Dans cette dernière, les pouvoirs publics (l’État ou les collectivités locales) ont largement la main, qu’il s’agisse de l’enseignement, la santé, l’armée… Pourtant, avec des budgets qui n’augmentent pas, l’objectif de 50% de produits durables au 1ᵉʳ janvier 2022 (locaux, sous signes officiels de qualité et dont 20% de bio) n’a pas été atteint lors d’une enquête du Ministère. Sur cet échantillon (représentant 13% du chiffre d’affaires de la restauration collective en France), l’approvisionnement en produits durable au sens Egalim en 2022 était de 23% et celui en produits Bio de 10,6%.
Ainsi, l’application concrète des Lois Egalim réclamée par les syndicats agricoles, mais toujours mis en avant par la Confédération Paysanne, n’a pas fait partie des engagements agricoles du Gouvernement !
Recul environnemental, négligence vis-à-vis des objectifs Egalim, acceptation d’accords de libre échange à Bruxelles hier (Mexique, Nouvelle-Zélande, Chili) et peut-être demain (Mercosur, Australie…), tout cela n’augure vraiment de rien de bon pour l’agriculture paysanne, qui a bien des raisons de rester mobilisée ! Les mobilisations agricoles, un temps suspendues, pourraient rapidement reprendre, par exemple fin février à l’occasion du Salon de l’agriculture à Paris.
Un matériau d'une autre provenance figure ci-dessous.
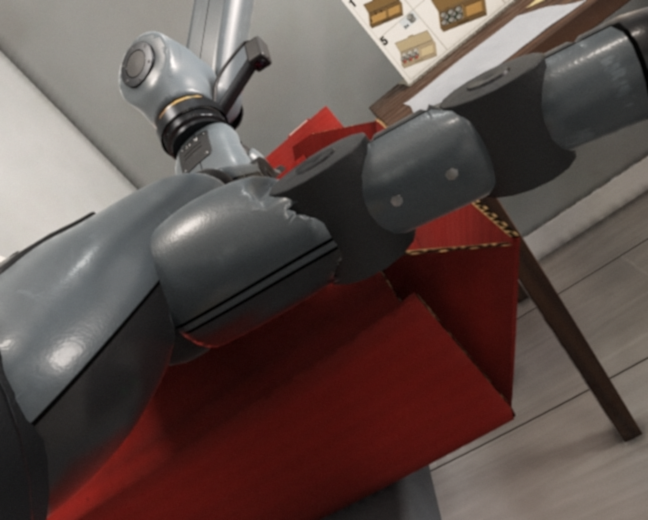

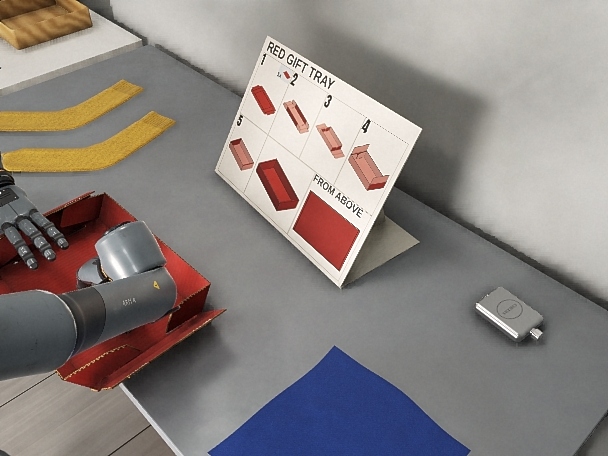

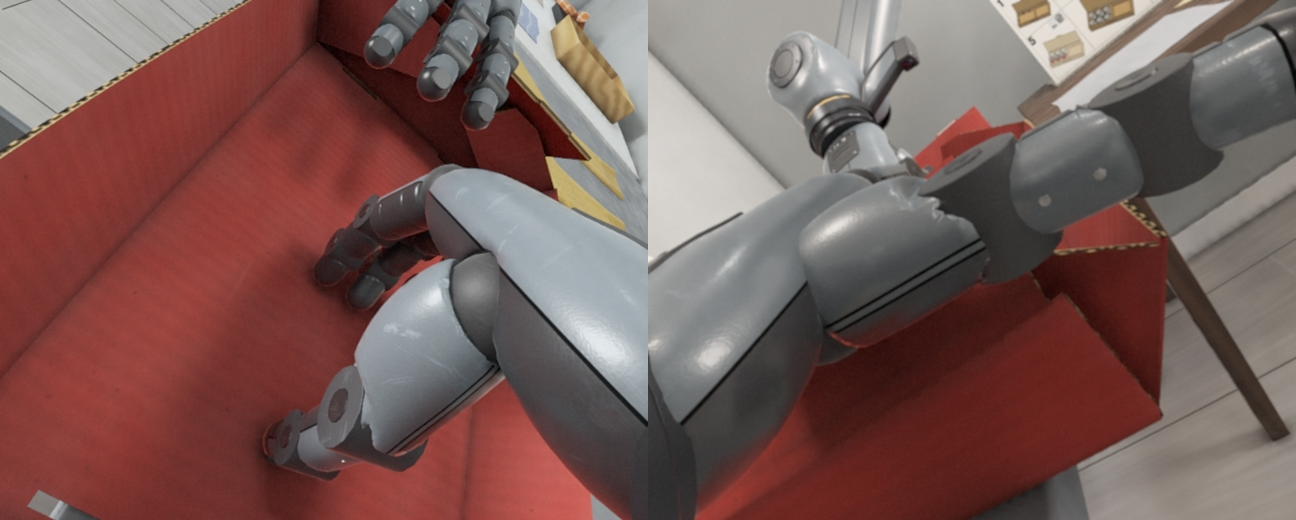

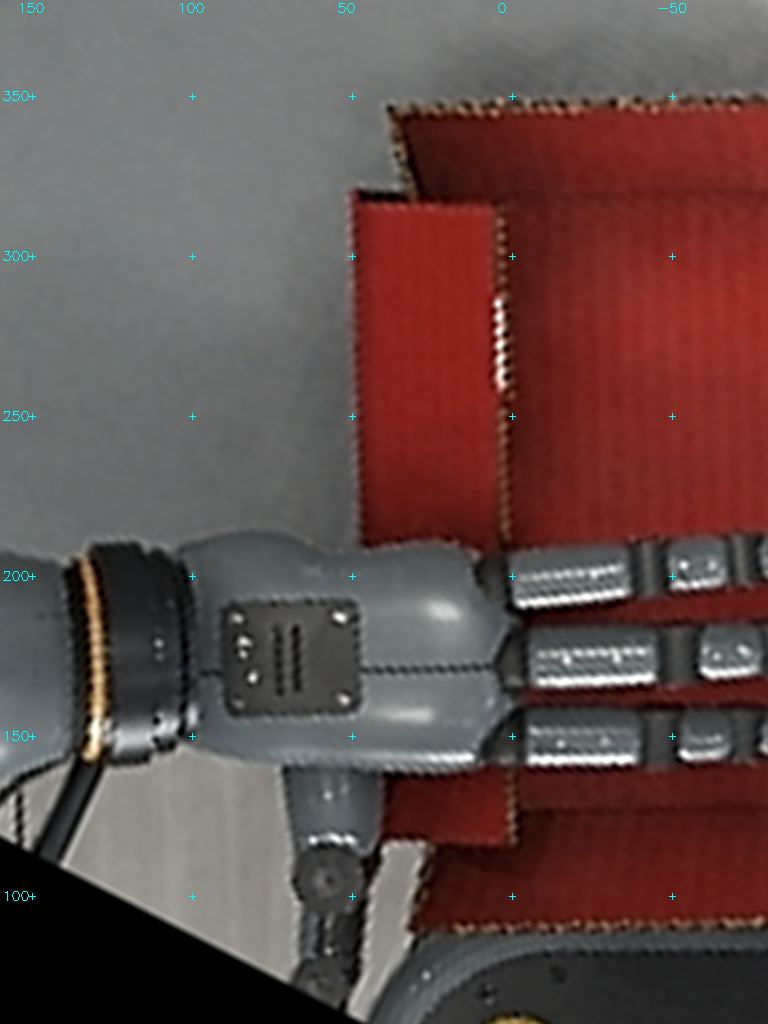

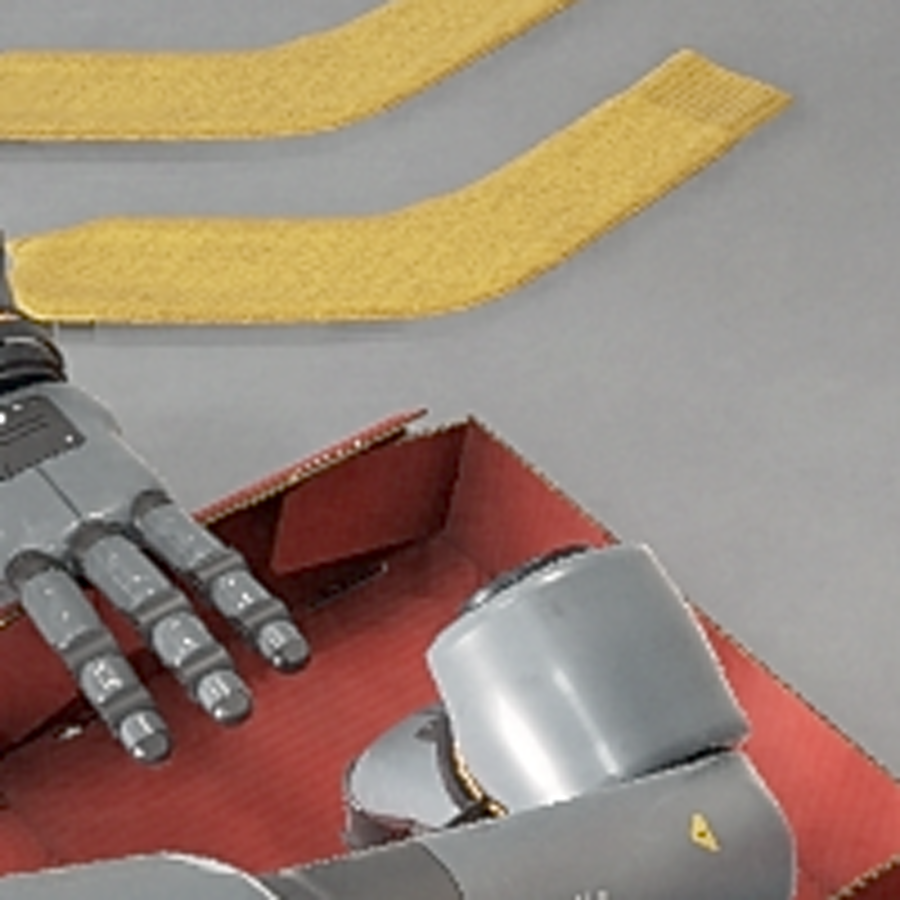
La politique agricole nous concerne toutes et tous, et il faudra bien aborder ces débats lors de la campagne pour les élections européennes de juin 2024, et comprendre les divergences de positions au sein de la gauche et de l’écologie en France.
Pour lire le début de l’article Révoltes paysannes : bilan à chaud 1/2
Notes
- 1Documentaire sur 50 ans de vie d’une ferme laitière dans les Hautes-Alpes, fabricant du Reblochon AOC, réalisé par Gilles Perret et qui vient de sortir en salles début février 2024.